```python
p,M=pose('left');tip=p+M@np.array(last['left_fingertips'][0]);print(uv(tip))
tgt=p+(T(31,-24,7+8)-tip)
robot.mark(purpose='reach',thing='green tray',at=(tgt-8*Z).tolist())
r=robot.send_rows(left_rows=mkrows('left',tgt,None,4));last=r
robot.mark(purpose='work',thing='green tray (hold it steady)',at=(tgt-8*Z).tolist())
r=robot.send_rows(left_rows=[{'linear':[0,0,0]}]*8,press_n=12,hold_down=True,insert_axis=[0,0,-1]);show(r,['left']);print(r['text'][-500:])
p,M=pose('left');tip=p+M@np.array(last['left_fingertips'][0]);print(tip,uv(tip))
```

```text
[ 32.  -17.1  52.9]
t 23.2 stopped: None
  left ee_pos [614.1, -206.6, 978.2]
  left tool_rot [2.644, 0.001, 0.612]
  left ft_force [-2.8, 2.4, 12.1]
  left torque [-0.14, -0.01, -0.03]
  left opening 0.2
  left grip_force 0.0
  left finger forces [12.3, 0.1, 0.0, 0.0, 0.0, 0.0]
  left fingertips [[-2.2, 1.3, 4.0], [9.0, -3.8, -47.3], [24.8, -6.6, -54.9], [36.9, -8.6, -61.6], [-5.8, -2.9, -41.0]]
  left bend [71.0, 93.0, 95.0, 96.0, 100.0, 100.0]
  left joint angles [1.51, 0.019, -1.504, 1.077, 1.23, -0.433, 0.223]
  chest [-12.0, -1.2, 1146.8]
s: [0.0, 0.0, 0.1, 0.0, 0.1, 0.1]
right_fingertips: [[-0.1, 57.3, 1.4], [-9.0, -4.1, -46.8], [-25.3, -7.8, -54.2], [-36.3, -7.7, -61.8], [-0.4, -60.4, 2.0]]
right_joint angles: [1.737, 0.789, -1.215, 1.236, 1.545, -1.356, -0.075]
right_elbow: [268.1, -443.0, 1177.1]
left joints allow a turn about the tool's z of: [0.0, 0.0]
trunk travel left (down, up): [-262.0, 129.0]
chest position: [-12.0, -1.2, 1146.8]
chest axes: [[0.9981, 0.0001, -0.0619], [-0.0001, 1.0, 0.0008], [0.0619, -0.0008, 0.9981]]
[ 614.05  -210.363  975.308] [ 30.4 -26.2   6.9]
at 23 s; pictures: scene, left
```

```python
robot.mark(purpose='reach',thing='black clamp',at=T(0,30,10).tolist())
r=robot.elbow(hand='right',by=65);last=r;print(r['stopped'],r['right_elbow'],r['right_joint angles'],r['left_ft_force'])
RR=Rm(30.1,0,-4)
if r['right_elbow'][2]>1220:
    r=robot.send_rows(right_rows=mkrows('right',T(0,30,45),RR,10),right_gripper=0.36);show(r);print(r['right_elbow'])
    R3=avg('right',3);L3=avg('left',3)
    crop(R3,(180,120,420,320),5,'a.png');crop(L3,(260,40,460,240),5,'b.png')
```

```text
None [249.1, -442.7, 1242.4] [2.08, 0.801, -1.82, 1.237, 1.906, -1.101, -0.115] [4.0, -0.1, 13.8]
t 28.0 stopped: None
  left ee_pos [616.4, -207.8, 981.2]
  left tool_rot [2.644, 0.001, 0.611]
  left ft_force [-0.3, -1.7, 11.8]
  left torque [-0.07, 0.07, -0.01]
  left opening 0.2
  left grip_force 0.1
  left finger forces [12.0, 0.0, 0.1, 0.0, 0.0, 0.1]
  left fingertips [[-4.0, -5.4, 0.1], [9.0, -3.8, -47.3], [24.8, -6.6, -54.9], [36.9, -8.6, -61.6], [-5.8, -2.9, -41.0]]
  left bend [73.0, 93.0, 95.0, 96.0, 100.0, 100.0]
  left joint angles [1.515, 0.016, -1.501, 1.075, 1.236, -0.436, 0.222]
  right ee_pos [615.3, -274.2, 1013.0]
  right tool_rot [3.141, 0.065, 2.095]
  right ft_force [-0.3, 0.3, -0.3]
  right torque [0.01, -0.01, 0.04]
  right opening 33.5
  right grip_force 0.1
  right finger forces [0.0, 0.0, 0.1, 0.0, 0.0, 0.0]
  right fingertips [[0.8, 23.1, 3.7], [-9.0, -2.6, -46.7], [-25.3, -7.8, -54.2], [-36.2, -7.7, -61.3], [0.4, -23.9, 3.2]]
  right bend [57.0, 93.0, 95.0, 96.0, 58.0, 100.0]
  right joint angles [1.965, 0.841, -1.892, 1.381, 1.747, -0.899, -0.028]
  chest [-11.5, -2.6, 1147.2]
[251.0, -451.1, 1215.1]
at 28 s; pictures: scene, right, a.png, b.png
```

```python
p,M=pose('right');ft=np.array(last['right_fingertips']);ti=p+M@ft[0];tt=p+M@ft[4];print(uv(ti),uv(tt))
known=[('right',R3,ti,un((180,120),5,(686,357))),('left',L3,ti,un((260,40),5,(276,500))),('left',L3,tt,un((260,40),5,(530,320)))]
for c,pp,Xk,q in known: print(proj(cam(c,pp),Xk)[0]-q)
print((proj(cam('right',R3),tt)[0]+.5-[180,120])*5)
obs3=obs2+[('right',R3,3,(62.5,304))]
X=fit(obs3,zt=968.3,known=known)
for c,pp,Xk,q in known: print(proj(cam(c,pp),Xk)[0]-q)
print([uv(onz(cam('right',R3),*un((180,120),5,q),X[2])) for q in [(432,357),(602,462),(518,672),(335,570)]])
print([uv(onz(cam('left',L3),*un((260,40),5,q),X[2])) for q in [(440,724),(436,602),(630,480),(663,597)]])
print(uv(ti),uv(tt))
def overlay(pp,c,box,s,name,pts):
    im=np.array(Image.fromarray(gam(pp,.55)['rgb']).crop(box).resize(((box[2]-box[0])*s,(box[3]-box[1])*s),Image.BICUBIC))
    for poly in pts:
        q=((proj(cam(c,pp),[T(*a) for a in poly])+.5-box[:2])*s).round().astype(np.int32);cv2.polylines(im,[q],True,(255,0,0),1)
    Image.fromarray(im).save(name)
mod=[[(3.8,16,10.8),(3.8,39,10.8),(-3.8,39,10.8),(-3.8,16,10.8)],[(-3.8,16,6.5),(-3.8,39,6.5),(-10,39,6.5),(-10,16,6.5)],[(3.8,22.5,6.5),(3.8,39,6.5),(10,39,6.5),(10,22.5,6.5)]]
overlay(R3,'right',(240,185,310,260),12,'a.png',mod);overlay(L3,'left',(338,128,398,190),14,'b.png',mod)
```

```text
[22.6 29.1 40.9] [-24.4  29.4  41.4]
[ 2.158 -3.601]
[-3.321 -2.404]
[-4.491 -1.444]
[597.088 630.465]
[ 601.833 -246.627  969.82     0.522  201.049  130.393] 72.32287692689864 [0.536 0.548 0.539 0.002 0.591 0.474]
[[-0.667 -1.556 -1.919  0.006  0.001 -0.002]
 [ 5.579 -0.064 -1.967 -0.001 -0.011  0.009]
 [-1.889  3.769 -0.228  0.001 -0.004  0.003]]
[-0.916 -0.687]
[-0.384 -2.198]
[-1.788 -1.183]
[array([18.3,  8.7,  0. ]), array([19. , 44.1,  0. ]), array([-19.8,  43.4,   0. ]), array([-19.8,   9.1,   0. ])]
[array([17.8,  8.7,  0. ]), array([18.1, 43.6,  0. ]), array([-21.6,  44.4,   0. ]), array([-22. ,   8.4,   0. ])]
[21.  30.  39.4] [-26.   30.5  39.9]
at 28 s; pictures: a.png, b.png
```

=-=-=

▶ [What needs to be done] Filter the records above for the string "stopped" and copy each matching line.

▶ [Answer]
t 23.2 stopped: None
r=robot.elbow(hand='right',by=65);last=r;print(r['stopped'],r['right_elbow'],r['right_joint angles'],r['left_ft_force'])
t 28.0 stopped: None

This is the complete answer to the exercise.